While immediate associations with the Vikings might not be positive - Yorkshire are understandably keen not to be seen to endorse pillaging or plundering - the club feel the name will provide a useful marketing hook and should have no negative connotations. As part of the rebranding the club have agreed a partnership with the Jorvik Viking Centre in York, which will offer "match-day experiences" to younger supporters in a bid to attract new followers to the club.

"We wanted a name that was relevant to the community," Danny Reuben, Head of Media & Marketing at Yorkshire, told ESPNcricinfo. "And, as the Vikings settled here 1,300 years ago and shaped the look and the language of the region, they have had a huge impact. One of their legacies was establishing the three Ridings of Yorkshire and the words 'York' and 'Yorkshire'.
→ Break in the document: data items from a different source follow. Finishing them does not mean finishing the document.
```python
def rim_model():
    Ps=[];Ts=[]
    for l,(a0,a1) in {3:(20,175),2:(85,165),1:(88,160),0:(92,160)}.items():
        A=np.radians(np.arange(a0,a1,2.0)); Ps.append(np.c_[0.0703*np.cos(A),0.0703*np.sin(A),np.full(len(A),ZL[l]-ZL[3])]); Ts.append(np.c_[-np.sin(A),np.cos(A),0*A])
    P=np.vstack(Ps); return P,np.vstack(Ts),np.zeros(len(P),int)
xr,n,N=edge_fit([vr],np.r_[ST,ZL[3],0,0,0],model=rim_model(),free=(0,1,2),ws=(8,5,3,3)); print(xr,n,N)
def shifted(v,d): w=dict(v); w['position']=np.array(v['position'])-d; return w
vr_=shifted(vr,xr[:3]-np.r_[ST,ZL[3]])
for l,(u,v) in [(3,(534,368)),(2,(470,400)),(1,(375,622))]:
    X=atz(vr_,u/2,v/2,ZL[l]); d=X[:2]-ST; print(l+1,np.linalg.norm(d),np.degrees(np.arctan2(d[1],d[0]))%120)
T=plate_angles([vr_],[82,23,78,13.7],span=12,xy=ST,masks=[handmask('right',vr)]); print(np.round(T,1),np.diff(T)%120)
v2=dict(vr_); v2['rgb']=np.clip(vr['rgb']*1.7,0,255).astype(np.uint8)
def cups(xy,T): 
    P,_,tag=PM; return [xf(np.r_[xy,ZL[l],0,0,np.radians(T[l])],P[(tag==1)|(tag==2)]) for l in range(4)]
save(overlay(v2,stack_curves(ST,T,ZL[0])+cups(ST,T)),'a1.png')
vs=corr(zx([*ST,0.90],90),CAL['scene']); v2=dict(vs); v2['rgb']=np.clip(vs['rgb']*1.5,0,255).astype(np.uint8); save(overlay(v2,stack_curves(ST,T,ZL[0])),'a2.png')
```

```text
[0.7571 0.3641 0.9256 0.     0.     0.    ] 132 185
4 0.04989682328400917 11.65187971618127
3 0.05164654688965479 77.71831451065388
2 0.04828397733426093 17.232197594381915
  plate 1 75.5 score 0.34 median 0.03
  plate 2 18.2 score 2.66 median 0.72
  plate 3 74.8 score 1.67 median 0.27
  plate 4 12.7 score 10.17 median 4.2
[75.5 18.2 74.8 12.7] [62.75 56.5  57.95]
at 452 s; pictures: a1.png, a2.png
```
"We are also entering into a partnership with the Jorvik Centre in York, which is the home of Viking history in this part of the world, and they will provide match-day experiences which will hope will capture the imagination of younger supporters.

"We did have an online poll to pick a new name but we had to ignore the results as it was high-jacked by Lancashire supporters. Had it been up to them, we would have been called the Yorkshire Puddings."

Yorkshire's commercial director, Andy Dawson, said: "With the Vikings brand, we now have a name that is marketable and gives us a hook to promote the club to a wider audience. Our creativity in developing a new look and feel for the team will enable us to implement new revenue streams and attract a younger audience.

"Cricket cannot be viewed simply as a sport. It is a form of entertainment that in modern times operates in a highly competitive environment vying for consumers' leisure time. We hope that people and in particular children will identify with the Yorkshire Vikings and embrace the activity we have planned at Headingley this season."

Sarah Maltby, director of attractions at the Jorvik Group, agreed the Vikings' negative reputation was largely unfair. "The Vikings did many things," Maltby told ESPNcricinfo. "They did invade, but then they settled, they created towns and cities, they manufactured and they traded across the world. The fierce stereotype people have of them is only one side of the story. They were much more than that."

As well as having a bat and ball game that some have compared to cricket, the Vikings also invented the words "ball", "run", "leg", "loft", "hit", "cake" and even "sledge".

Yorkshire, who had been branded as Yorkshire Carnegie in limited-overs cricket until the end of their sponsorship deal with Leeds Metropolitan University, will play under the Vikings name for the first time on their pre-season tour of Barbados, which commences on March 16 against Hampshire Royals at the Kensington Oval, Bridgetown.